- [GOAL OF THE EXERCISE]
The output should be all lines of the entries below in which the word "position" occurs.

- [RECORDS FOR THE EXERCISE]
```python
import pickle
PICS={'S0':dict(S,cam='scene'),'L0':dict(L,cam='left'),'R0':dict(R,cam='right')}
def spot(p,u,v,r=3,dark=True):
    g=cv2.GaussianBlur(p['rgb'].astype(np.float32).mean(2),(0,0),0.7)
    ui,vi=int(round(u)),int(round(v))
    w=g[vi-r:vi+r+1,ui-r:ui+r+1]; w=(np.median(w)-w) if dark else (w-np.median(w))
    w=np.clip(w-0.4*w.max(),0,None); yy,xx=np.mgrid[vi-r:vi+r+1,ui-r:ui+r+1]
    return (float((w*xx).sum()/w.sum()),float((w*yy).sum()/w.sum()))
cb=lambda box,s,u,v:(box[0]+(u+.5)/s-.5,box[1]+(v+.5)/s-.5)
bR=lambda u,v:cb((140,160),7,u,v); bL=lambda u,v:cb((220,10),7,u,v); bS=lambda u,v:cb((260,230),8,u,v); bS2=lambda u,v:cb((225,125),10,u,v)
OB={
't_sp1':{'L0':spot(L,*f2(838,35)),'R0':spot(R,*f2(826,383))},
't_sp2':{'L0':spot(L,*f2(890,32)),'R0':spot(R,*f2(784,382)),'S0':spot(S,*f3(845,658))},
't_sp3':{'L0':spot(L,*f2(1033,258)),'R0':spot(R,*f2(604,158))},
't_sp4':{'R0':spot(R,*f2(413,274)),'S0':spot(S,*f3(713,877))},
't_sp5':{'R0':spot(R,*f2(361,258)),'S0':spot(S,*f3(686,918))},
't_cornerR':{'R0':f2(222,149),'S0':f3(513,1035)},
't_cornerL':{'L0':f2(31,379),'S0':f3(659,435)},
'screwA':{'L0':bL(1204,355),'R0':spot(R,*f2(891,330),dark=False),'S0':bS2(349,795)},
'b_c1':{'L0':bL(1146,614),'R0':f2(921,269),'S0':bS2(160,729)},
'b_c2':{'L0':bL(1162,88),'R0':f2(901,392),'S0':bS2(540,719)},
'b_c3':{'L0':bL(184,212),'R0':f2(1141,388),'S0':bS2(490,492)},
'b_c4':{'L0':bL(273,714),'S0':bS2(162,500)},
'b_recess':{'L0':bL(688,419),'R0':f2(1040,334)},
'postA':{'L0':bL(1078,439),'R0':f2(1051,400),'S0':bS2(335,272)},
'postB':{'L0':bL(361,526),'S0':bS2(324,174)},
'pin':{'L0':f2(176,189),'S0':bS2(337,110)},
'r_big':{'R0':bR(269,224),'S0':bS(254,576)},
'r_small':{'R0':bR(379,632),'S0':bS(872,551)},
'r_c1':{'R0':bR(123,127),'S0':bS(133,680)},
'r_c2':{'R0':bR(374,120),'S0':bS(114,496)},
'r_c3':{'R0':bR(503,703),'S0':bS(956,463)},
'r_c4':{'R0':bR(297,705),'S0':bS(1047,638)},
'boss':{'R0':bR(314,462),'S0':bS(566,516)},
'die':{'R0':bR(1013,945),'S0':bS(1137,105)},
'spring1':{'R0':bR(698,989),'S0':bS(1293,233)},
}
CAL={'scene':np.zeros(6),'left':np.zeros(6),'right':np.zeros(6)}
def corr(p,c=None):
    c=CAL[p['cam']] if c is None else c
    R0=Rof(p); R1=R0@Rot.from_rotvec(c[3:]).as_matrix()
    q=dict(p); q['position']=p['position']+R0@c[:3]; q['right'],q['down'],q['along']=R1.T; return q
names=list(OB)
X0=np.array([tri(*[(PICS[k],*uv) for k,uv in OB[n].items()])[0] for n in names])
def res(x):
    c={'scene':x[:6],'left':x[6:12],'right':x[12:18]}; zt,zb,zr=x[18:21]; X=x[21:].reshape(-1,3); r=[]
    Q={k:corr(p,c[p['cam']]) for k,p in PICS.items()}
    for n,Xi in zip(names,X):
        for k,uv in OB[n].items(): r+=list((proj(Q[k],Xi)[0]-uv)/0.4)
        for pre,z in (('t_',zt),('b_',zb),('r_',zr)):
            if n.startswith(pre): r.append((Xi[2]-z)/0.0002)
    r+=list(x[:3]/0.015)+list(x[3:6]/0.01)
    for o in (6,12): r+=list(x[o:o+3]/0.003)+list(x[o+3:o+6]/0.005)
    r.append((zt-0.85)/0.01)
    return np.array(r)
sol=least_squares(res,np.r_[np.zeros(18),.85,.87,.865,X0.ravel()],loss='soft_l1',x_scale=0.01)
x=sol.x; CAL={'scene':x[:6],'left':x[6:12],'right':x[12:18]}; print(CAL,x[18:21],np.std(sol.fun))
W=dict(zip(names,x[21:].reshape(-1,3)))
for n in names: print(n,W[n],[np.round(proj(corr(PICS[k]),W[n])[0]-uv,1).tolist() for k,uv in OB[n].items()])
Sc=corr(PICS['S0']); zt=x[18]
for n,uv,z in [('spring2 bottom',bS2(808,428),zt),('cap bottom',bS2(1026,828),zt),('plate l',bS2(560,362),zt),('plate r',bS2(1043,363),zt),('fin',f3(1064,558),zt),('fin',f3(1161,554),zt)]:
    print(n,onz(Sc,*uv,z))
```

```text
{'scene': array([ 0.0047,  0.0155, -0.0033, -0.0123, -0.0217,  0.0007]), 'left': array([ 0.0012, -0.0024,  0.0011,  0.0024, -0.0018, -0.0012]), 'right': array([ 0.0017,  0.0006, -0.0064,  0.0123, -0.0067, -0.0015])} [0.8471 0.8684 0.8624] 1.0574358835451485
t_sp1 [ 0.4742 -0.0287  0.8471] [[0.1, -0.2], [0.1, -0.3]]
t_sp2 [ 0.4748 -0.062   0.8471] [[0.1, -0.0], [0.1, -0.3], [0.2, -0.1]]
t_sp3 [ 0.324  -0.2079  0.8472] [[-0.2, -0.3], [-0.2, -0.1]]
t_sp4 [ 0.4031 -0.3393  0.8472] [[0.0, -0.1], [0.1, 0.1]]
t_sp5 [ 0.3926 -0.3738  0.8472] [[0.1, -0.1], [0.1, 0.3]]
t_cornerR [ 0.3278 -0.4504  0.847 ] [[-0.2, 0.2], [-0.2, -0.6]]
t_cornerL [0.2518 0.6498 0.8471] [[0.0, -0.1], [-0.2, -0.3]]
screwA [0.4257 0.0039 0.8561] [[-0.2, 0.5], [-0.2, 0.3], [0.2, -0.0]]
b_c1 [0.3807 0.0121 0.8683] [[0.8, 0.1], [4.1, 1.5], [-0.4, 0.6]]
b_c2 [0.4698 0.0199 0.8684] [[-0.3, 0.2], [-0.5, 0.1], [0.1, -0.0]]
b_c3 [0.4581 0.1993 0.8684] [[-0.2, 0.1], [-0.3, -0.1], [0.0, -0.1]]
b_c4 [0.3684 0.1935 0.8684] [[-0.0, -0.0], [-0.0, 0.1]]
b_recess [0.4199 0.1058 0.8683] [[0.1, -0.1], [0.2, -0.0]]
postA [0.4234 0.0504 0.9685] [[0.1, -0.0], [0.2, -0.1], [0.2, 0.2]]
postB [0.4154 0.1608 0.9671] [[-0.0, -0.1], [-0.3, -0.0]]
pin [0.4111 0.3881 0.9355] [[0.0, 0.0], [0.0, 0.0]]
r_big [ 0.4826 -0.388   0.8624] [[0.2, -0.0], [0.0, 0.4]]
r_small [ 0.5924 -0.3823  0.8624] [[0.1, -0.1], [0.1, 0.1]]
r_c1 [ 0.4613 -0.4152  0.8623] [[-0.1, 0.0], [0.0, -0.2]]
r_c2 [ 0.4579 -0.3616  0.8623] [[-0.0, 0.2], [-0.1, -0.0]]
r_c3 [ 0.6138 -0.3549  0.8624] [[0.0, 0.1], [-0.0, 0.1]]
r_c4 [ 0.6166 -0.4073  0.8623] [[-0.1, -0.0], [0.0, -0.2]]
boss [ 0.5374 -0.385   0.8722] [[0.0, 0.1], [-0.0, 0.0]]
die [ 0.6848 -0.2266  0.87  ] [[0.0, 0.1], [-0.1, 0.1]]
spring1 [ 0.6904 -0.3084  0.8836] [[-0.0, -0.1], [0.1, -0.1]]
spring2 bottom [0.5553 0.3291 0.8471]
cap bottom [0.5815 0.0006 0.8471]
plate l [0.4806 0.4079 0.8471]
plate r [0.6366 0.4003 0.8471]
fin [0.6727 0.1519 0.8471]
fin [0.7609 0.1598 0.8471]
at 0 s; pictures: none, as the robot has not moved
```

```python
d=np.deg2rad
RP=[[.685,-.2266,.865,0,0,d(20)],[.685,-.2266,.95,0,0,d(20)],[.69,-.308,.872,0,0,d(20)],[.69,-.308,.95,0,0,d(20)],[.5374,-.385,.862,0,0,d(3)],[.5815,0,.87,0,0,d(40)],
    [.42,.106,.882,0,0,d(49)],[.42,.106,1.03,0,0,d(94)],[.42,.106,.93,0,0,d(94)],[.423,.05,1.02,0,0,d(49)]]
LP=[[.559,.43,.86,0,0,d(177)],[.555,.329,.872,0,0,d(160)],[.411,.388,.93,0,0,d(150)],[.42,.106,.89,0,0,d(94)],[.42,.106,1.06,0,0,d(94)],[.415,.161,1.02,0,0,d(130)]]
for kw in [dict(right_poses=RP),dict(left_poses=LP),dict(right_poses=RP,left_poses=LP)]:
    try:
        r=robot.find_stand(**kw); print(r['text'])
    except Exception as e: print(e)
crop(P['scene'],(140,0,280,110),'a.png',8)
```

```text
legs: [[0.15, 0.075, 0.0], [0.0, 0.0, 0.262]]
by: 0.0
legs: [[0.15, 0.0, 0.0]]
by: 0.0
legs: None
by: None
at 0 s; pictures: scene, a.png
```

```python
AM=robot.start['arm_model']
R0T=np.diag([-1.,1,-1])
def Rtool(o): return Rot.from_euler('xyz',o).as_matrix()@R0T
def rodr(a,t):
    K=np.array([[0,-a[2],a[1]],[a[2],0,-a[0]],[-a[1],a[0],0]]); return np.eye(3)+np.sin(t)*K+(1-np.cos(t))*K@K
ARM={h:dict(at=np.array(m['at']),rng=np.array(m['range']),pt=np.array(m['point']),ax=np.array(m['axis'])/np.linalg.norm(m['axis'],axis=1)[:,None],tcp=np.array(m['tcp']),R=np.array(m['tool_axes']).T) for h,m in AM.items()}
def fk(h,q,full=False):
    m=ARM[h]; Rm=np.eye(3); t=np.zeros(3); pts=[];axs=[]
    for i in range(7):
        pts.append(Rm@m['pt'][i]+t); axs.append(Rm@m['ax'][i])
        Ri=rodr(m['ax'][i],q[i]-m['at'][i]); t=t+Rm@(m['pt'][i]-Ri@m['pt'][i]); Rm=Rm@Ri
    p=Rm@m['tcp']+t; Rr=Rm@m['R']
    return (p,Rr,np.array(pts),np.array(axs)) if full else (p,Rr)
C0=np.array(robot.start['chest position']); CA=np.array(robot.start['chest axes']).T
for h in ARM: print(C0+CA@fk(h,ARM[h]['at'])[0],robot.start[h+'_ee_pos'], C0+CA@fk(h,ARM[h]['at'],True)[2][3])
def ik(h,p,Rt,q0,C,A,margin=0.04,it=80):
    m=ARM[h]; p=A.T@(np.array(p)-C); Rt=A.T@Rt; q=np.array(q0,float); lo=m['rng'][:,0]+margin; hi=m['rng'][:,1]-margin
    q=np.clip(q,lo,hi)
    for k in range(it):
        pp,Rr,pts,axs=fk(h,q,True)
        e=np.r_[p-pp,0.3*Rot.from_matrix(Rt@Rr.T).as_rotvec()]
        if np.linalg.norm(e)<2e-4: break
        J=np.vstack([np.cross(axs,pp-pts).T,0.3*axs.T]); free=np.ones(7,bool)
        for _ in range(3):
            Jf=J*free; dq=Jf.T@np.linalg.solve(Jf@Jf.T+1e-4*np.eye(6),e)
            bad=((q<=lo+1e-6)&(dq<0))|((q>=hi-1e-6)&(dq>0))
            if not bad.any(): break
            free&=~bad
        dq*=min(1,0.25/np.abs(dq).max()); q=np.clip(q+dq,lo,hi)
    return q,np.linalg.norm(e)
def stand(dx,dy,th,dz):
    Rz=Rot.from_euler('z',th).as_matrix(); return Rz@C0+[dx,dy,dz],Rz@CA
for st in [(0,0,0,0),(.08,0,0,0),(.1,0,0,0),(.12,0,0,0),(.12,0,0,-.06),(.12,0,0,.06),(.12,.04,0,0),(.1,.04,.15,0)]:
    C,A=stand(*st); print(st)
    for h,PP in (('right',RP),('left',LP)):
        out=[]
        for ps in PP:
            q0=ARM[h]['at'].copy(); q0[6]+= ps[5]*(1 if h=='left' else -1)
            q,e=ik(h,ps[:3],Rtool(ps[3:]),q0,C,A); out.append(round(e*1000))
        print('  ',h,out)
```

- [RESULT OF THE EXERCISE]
    q=dict(p); q['position']=p['position']+R0@c[:3]; q['right'],q['down'],q['along']=R1.T; return q
C0=np.array(robot.start['chest position']); CA=np.array(robot.start['chest axes']).T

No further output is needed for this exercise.